Zu den beklagten Missständen im Online-Vertrieb gehöre, dass sich die Versicherer nicht immer an die Vorgaben des Versicherungsvertragsgesetzes (VVG) hielten. So ergab die Marktuntersuchung, dass einzelne Versicherer von ihrem Kunden explizit verlangten, auf eine Beratung zu verzichten, damit sie einen Online-Abschluss überhaupt durchführen können. Das widerspricht aber dem gesetzlichen Grundsatz, dass Kunden immer auch die Möglichkeit bekommen sollen, sich vor dem Online-Abschluss digital beraten zu lassen.  

Konkret ergibt sich diese Vorgabe aus Paragraf 6 Absatz 1 Satz 1 VVG („Beratung des Versicherungsnehmers“). Darin heißt es:

Der Versicherer hat den Versicherungsnehmer, soweit nach der Schwierigkeit, die angebotene Versicherung zu beurteilen, oder der Person des Versicherungsnehmers und dessen Situation hierfür Anlass besteht, nach seinen Wünschen und Bedürfnissen zu befragen und, auch unter Berücksichtigung eines angemessenen Verhältnisses zwischen Beratungsaufwand und der vom Versicherungsnehmer zu zahlenden Prämien, zu beraten sowie die Gründe für jeden zu einer bestimmten Versicherung erteilten Rat anzugeben. Er hat dies unter Berücksichtigung der Komplexität des angebotenen Versicherungsvertrags zu dokumentieren.“

Im Klartext: Der Versicherer muss immer erfassen, ob es für den Kunden einen Beratungsanlass gibt. Ein Beratungsanlass kann laut Bafin beispielsweise aus der persönlichen Situation oder dem Bedarf des Verbrauchers erwachsen. Auch die Komplexität eines Versicherungsproduktes kann einen Beratungsanlass darstellen. Verbrauchern sei „in den genannten Fällen die gesetzlich erforderliche Beratung versagt“, monieren die Aufseher.

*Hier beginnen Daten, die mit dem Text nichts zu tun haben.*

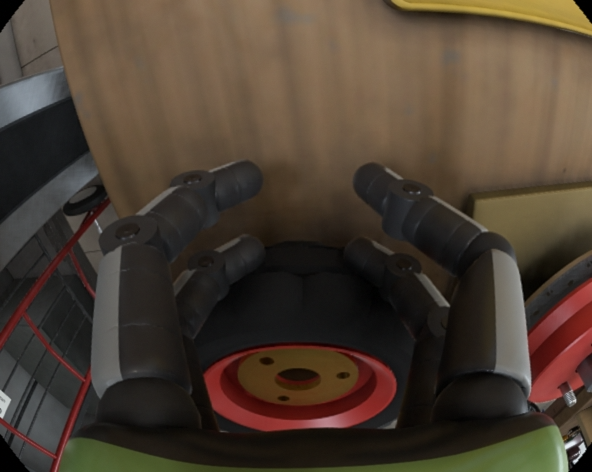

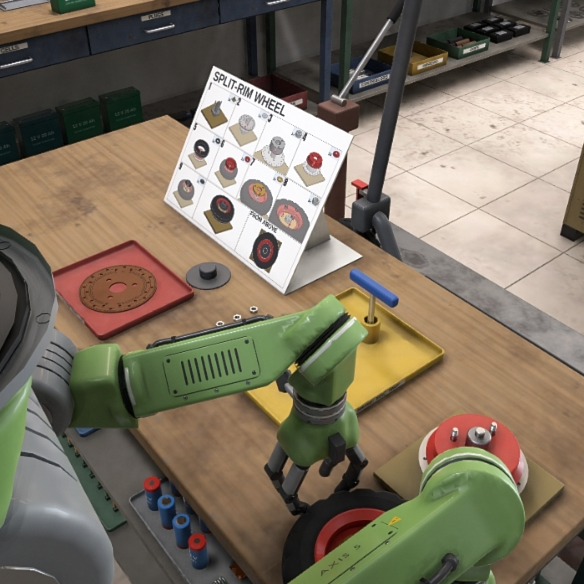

Auch der Verweis auf ein telefonisches oder persönliches Gespräch („hybrider Vertrieb“) helfe dann nicht wirklich weiter und würde viele Menschen trotzdem zu einem Beratungsverzicht verleiten, mutmaßt die Bafin. Denn weil sie sich ja ganz bewusst für einen Online-Vertrieb entschieden haben, dürften sie in der Regel einen möglichst schnellen Abschluss anstreben – und insofern wenig Lust verspüren auf eine persönliche Beratung. Daher müssten diese Verbraucher aus Sicht der Bafin, „die Möglichkeit einer Online-Beratung haben, wenn ein Beratungsanlass besteht“.

Nicht immer wird der Kunde nach bereits bestehenden Deckungen gefragt

Manche Anbieter scheint es auch nicht zu kümmern, wenn Kunden für bestimmte Risiken bereits Versicherungen haben. So hätten einzelne Anbieter gegenüber der Aufsicht erklärt, dass sie Verbraucher beim digitalen Antragsprozess nicht danach fragen, ob das Risiko nicht bereits durch eine andere Versicherung abgedeckt ist. Diese sehe die Bafin kritisch, hieß es, weil es für Verbraucher zum Beispiel keinen Sinn ergebe, „eine weitere Reiseversicherung abzuschließen, wenn bereits eine mit ausreichender Deckung vorhanden ist“.

Und: Einige der befragten Versicherer räumen ihren Kunden für Kündigungen nicht die vorgeschriebene verbraucherfreundliche Textform ein.

Man erwarte, dass die Versicherungsunternehmen die gesetzlichen Vorgaben auch beim Online-Vertrieb einhalten, stellte die Bafin klar. „Es gelten hierbei weitgehend die gleichen Regeln wie für die anderen Vertriebswege. Bei keinem der angebotenen Vertriebswege toleriert die Bafin, dass Regeln nicht eingehalten werden“, so die unmissverständliche Ansage der Aufseher.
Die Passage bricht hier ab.